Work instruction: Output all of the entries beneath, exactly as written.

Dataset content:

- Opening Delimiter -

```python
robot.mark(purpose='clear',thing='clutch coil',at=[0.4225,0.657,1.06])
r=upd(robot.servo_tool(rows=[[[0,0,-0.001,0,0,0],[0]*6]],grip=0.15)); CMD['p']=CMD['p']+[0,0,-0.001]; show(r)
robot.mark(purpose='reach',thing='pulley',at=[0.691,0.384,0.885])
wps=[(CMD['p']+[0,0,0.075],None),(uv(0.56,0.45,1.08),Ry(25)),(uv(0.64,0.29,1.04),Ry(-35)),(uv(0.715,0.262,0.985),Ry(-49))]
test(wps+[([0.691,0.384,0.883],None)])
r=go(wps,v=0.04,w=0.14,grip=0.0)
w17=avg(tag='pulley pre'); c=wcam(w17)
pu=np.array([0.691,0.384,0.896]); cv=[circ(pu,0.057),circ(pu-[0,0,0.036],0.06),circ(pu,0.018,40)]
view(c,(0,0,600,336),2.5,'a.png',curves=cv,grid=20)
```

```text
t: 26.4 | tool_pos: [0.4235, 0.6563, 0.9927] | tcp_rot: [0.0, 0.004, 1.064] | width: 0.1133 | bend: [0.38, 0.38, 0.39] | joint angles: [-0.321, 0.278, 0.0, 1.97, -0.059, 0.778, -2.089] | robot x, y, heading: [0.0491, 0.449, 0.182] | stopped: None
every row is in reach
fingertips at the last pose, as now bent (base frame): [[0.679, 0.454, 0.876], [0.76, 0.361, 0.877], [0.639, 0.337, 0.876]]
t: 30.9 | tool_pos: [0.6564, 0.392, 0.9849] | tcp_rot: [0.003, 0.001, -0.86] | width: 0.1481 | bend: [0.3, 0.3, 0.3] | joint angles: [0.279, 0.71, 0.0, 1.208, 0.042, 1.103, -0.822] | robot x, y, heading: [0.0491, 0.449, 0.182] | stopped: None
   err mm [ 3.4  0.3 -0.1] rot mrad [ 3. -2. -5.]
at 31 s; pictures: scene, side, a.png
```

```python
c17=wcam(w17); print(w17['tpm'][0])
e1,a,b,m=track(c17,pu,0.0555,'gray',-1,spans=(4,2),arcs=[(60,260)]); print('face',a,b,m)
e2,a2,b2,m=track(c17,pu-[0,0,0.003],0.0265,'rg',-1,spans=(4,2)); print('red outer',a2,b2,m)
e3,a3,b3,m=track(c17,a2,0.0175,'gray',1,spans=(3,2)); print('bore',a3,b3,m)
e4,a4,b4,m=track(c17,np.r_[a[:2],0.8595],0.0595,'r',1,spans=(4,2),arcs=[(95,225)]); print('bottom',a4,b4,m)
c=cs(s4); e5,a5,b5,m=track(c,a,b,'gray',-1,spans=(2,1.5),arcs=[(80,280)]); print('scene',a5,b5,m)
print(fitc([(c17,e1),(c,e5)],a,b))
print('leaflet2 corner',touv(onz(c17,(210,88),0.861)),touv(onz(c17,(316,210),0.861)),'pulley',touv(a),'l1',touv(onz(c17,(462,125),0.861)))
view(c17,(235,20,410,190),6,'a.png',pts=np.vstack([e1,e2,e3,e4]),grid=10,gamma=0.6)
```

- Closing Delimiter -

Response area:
```python
robot.mark(purpose='clear',thing='clutch coil',at=[0.4225,0.657,1.06])
r=upd(robot.servo_tool(rows=[[[0,0,-0.001,0,0,0],[0]*6]],grip=0.15)); CMD['p']=CMD['p']+[0,0,-0.001]; show(r)
robot.mark(purpose='reach',thing='pulley',at=[0.691,0.384,0.885])
wps=[(CMD['p']+[0,0,0.075],None),(uv(0.56,0.45,1.08),Ry(25)),(uv(0.64,0.29,1.04),Ry(-35)),(uv(0.715,0.262,0.985),Ry(-49))]
test(wps+[([0.691,0.384,0.883],None)])
r=go(wps,v=0.04,w=0.14,grip=0.0)
w17=avg(tag='pulley pre'); c=wcam(w17)
pu=np.array([0.691,0.384,0.896]); cv=[circ(pu,0.057),circ(pu-[0,0,0.036],0.06),circ(pu,0.018,40)]
view(c,(0,0,600,336),2.5,'a.png',curves=cv,grid=20)
```

```text
t: 26.4 | tool_pos: [0.4235, 0.6563, 0.9927] | tcp_rot: [0.0, 0.004, 1.064] | width: 0.1133 | bend: [0.38, 0.38, 0.39] | joint angles: [-0.321, 0.278, 0.0, 1.97, -0.059, 0.778, -2.089] | robot x, y, heading: [0.0491, 0.449, 0.182] | stopped: None
every row is in reach
fingertips at the last pose, as now bent (base frame): [[0.679, 0.454, 0.876], [0.76, 0.361, 0.877], [0.639, 0.337, 0.876]]
t: 30.9 | tool_pos: [0.6564, 0.392, 0.9849] | tcp_rot: [0.003, 0.001, -0.86] | width: 0.1481 | bend: [0.3, 0.3, 0.3] | joint angles: [0.279, 0.71, 0.0, 1.208, 0.042, 1.103, -0.822] | robot x, y, heading: [0.0491, 0.449, 0.182] | stopped: None
   err mm [ 3.4  0.3 -0.1] rot mrad [ 3. -2. -5.]
at 31 s; pictures: scene, side, a.png
```

```python
c17=wcam(w17); print(w17['tpm'][0])
e1,a,b,m=track(c17,pu,0.0555,'gray',-1,spans=(4,2),arcs=[(60,260)]); print('face',a,b,m)
e2,a2,b2,m=track(c17,pu-[0,0,0.003],0.0265,'rg',-1,spans=(4,2)); print('red outer',a2,b2,m)
e3,a3,b3,m=track(c17,a2,0.0175,'gray',1,spans=(3,2)); print('bore',a3,b3,m)
e4,a4,b4,m=track(c17,np.r_[a[:2],0.8595],0.0595,'r',1,spans=(4,2),arcs=[(95,225)]); print('bottom',a4,b4,m)
c=cs(s4); e5,a5,b5,m=track(c,a,b,'gray',-1,spans=(2,1.5),arcs=[(80,280)]); print('scene',a5,b5,m)
print(fitc([(c17,e1),(c,e5)],a,b))
print('leaflet2 corner',touv(onz(c17,(210,88),0.861)),touv(onz(c17,(316,210),0.861)),'pulley',touv(a),'l1',touv(onz(c17,(462,125),0.861)))
view(c17,(235,20,410,190),6,'a.png',pts=np.vstack([e1,e2,e3,e4]),grid=10,gamma=0.6)
```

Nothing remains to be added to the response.